I found out about New Haven through a friend who was telling me about this class she had signed up for.  What does “Biblical Discipleship” even mean?  I was intrigued and went online to look it up.  I read about the class and signed up instantly.  It wasn’t even a decision I made, I was suddenly just hitting enter and I was enrolled.  A few days later I received a call confirming and letting me know about the dates and times of the class.  I heard that the counseling was different than traditional counseling, and knew God was providing me a safe place.  I asked to also be seen for biblical counseling, not really sure what I was getting into, but knowing there was more than the world was telling me there was.  I had no idea what this journey was about to bring for me.

I did not ask Jesus into my heart as a child.  I was 24 years old before I knew of a loving God.  This is so alarming because I had grown up going to church every Sunday.  I had prayers, hymns, and bible verses memorized.  I knew the stories and heard of the miracles, but I didn’t know my Father.  It is amazing because now when I look back, I realize how He was lovingly leading me.  I went to, even searched out, and welcomed the darkness.  I pushed him away and delved into the exact opposite of what He wants for us.  Yet, HE held me.  HE protected me, and pulled me to Him, no matter what my rebellion looked like.

While I did welcome him into my heart, I still really relied on myself and others around me to meet my needs.  I have so many lies that I have believed in the past, and still do.  I relied on myself to work harder, do better, and earn my way out of any problems.  Around 6 years ago I had a wakeup call.  I realized that life was becoming more than I could handle.  I didn’t want to keep going, living was too hard.  I was too tired.  I was too broken.  I began to go to Him, begging for miracles.  Not miracles that can be seen but can be felt in your heart.  I knew there was more and I started to search.  I realized, through scripture and prayer, that I could listen!  He was waiting for me to listen!!!
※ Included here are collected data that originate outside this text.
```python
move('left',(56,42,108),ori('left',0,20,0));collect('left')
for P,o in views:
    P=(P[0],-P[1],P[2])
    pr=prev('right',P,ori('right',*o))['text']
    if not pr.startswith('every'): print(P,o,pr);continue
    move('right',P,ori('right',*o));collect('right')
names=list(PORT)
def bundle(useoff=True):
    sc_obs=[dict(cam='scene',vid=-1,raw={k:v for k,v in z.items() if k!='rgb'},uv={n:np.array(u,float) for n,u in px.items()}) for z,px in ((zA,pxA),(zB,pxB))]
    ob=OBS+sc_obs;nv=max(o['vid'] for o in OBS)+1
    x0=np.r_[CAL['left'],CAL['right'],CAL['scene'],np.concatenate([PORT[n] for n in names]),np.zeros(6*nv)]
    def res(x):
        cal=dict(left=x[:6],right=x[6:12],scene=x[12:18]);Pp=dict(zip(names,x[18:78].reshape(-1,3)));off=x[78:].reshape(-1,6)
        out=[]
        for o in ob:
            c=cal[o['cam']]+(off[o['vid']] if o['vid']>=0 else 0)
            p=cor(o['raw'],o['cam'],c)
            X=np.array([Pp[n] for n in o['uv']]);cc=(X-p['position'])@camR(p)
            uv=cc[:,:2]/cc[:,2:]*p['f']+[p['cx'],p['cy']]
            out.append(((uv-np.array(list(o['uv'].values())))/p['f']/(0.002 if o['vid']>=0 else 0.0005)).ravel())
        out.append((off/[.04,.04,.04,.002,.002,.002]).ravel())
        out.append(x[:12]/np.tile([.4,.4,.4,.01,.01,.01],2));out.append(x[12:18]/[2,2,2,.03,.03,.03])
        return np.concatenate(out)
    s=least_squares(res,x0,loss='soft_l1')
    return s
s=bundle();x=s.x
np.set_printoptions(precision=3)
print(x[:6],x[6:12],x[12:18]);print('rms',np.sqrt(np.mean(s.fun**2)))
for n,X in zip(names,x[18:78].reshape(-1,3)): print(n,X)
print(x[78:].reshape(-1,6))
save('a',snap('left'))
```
When I attended class, I thought I knew.   I knew my Savior, I knew my God, I knew my Father. I already felt very connected and treasured…but there was so much holding me back.  There is still so much holding me back, and I still don’t know!  I believe we never really know until that day we run into his arms.  I do know I am loved.  I am unequivocally, totally, intimately, in an all-consuming way loved by my Abba Father. 

“As the Father has loved me, so have I loved you.  Abide in my love.” John 15:9 

I have so far left to go.  More than I can even imagine.  New Haven points me in the direction that matters eternally.  It is exactly as its name says.  It is a NEW HAVEN.  A safe place that lets you know more about yourself, more than you even know is possible.  It gives you a new perspective, a new outlook and a new hope.